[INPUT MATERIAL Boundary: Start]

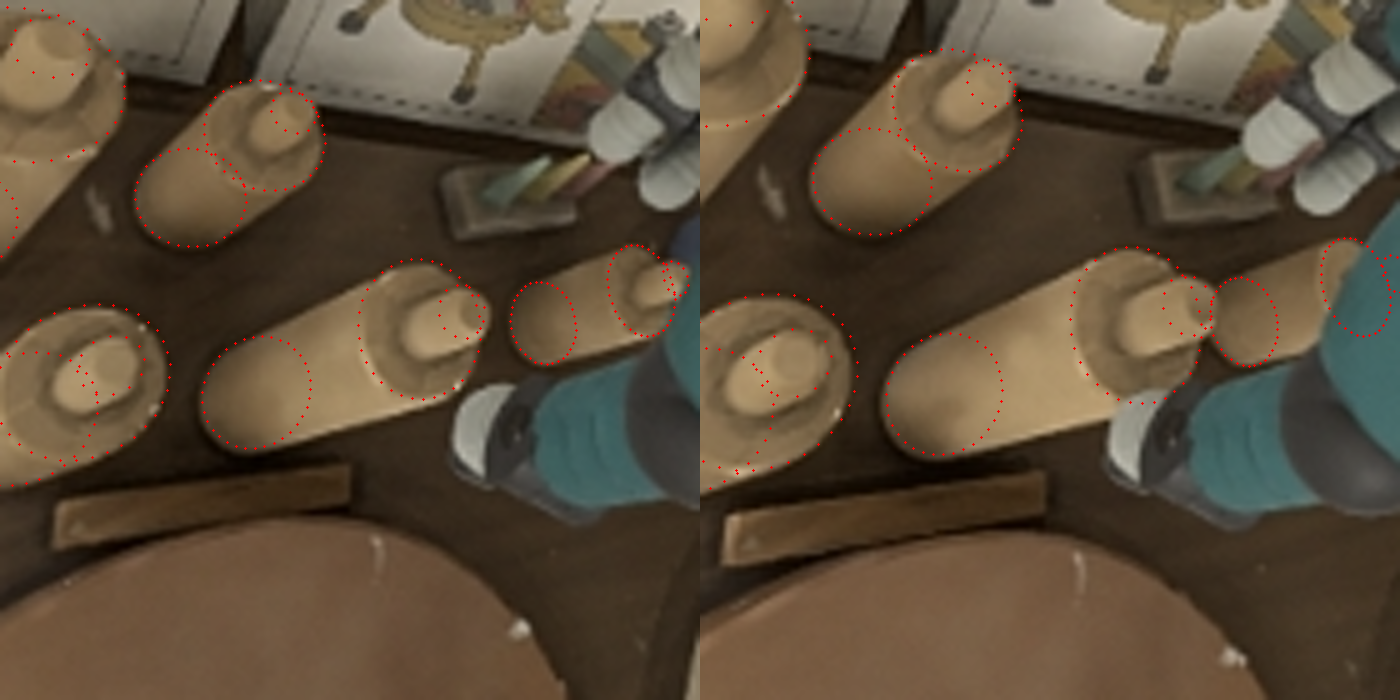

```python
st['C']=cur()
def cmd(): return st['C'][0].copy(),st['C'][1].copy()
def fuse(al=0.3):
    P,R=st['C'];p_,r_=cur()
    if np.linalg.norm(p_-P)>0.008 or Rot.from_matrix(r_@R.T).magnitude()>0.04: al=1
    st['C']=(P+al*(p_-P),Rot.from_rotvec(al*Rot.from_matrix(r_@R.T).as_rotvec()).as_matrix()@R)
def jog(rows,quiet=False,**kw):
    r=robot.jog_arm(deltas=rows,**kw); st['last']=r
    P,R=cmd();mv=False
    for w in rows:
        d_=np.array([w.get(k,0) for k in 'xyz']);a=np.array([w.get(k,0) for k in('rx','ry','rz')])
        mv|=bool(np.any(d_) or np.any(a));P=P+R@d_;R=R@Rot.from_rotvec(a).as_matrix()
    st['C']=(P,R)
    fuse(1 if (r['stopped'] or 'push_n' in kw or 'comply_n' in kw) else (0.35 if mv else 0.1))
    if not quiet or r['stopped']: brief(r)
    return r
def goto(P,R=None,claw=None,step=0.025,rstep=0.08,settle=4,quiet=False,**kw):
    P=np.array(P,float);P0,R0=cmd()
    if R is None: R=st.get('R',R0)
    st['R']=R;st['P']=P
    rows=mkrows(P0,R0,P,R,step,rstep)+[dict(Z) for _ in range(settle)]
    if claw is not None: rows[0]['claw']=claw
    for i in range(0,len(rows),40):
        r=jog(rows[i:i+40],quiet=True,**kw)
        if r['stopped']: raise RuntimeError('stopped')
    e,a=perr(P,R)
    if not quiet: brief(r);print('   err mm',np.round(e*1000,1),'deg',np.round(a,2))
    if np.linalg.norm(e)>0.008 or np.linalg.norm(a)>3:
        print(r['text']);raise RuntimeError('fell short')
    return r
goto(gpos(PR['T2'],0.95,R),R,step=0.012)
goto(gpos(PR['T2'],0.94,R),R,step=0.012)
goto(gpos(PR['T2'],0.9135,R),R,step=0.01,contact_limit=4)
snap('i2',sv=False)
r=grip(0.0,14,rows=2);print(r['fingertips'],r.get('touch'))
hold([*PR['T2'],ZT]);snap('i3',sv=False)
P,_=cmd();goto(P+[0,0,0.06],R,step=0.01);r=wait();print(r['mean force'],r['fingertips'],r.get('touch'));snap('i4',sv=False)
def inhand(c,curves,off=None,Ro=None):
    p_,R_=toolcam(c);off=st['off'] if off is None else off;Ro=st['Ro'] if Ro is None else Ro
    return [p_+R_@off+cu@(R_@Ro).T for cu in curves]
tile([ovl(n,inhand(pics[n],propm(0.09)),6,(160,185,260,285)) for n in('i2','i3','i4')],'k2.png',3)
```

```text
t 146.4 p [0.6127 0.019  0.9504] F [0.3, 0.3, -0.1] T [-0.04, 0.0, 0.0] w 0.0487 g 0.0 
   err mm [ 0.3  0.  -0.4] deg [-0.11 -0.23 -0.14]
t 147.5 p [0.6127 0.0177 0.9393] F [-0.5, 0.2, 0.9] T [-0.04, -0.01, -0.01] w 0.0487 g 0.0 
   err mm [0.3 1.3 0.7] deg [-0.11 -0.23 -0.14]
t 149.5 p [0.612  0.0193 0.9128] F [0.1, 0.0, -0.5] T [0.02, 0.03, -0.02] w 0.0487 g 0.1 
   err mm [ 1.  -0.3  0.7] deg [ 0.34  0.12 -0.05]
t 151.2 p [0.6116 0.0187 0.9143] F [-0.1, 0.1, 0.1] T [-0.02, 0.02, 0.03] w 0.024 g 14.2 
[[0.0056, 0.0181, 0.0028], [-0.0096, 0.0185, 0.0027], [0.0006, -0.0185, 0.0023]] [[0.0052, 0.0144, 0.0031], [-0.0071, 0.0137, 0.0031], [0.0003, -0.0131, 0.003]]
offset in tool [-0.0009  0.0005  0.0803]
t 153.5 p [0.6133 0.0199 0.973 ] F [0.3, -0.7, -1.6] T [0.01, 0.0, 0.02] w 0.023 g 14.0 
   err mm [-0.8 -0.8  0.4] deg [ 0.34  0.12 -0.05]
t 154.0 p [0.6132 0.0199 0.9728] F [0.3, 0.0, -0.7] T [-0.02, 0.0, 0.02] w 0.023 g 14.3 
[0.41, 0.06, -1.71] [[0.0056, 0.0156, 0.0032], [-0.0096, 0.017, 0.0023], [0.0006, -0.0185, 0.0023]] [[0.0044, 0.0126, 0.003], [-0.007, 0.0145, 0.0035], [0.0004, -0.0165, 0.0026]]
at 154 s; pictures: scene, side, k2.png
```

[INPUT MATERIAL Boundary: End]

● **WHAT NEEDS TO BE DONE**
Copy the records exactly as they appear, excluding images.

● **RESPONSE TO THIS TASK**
```python
st['C']=cur()
def cmd(): return st['C'][0].copy(),st['C'][1].copy()
def fuse(al=0.3):
    P,R=st['C'];p_,r_=cur()
    if np.linalg.norm(p_-P)>0.008 or Rot.from_matrix(r_@R.T).magnitude()>0.04: al=1
    st['C']=(P+al*(p_-P),Rot.from_rotvec(al*Rot.from_matrix(r_@R.T).as_rotvec()).as_matrix()@R)
def jog(rows,quiet=False,**kw):
    r=robot.jog_arm(deltas=rows,**kw); st['last']=r
    P,R=cmd();mv=False
    for w in rows:
        d_=np.array([w.get(k,0) for k in 'xyz']);a=np.array([w.get(k,0) for k in('rx','ry','rz')])
        mv|=bool(np.any(d_) or np.any(a));P=P+R@d_;R=R@Rot.from_rotvec(a).as_matrix()
    st['C']=(P,R)
    fuse(1 if (r['stopped'] or 'push_n' in kw or 'comply_n' in kw) else (0.35 if mv else 0.1))
    if not quiet or r['stopped']: brief(r)
    return r
def goto(P,R=None,claw=None,step=0.025,rstep=0.08,settle=4,quiet=False,**kw):
    P=np.array(P,float);P0,R0=cmd()
    if R is None: R=st.get('R',R0)
    st['R']=R;st['P']=P
    rows=mkrows(P0,R0,P,R,step,rstep)+[dict(Z) for _ in range(settle)]
    if claw is not None: rows[0]['claw']=claw
    for i in range(0,len(rows),40):
        r=jog(rows[i:i+40],quiet=True,**kw)
        if r['stopped']: raise RuntimeError('stopped')
    e,a=perr(P,R)
    if not quiet: brief(r);print('   err mm',np.round(e*1000,1),'deg',np.round(a,2))
    if np.linalg.norm(e)>0.008 or np.linalg.norm(a)>3:
        print(r['text']);raise RuntimeError('fell short')
    return r
goto(gpos(PR['T2'],0.95,R),R,step=0.012)
goto(gpos(PR['T2'],0.94,R),R,step=0.012)
goto(gpos(PR['T2'],0.9135,R),R,step=0.01,contact_limit=4)
snap('i2',sv=False)
r=grip(0.0,14,rows=2);print(r['fingertips'],r.get('touch'))
hold([*PR['T2'],ZT]);snap('i3',sv=False)
P,_=cmd();goto(P+[0,0,0.06],R,step=0.01);r=wait();print(r['mean force'],r['fingertips'],r.get('touch'));snap('i4',sv=False)
def inhand(c,curves,off=None,Ro=None):
    p_,R_=toolcam(c);off=st['off'] if off is None else off;Ro=st['Ro'] if Ro is None else Ro
    return [p_+R_@off+cu@(R_@Ro).T for cu in curves]
tile([ovl(n,inhand(pics[n],propm(0.09)),6,(160,185,260,285)) for n in('i2','i3','i4')],'k2.png',3)
```

```text
t 146.4 p [0.6127 0.019  0.9504] F [0.3, 0.3, -0.1] T [-0.04, 0.0, 0.0] w 0.0487 g 0.0 
   err mm [ 0.3  0.  -0.4] deg [-0.11 -0.23 -0.14]
t 147.5 p [0.6127 0.0177 0.9393] F [-0.5, 0.2, 0.9] T [-0.04, -0.01, -0.01] w 0.0487 g 0.0 
   err mm [0.3 1.3 0.7] deg [-0.11 -0.23 -0.14]
t 149.5 p [0.612  0.0193 0.9128] F [0.1, 0.0, -0.5] T [0.02, 0.03, -0.02] w 0.0487 g 0.1 
   err mm [ 1.  -0.3  0.7] deg [ 0.34  0.12 -0.05]
t 151.2 p [0.6116 0.0187 0.9143] F [-0.1, 0.1, 0.1] T [-0.02, 0.02, 0.03] w 0.024 g 14.2 
[[0.0056, 0.0181, 0.0028], [-0.0096, 0.0185, 0.0027], [0.0006, -0.0185, 0.0023]] [[0.0052, 0.0144, 0.0031], [-0.0071, 0.0137, 0.0031], [0.0003, -0.0131, 0.003]]
offset in tool [-0.0009  0.0005  0.0803]
t 153.5 p [0.6133 0.0199 0.973 ] F [0.3, -0.7, -1.6] T [0.01, 0.0, 0.02] w 0.023 g 14.0 
   err mm [-0.8 -0.8  0.4] deg [ 0.34  0.12 -0.05]
t 154.0 p [0.6132 0.0199 0.9728] F [0.3, 0.0, -0.7] T [-0.02, 0.0, 0.02] w 0.023 g 14.3 
[0.41, 0.06, -1.71] [[0.0056, 0.0156, 0.0032], [-0.0096, 0.017, 0.0023], [0.0006, -0.0185, 0.0023]] [[0.0044, 0.0126, 0.003], [-0.007, 0.0145, 0.0035], [0.0004, -0.0165, 0.0026]]
at 154 s; pictures: scene, side, k2.png
```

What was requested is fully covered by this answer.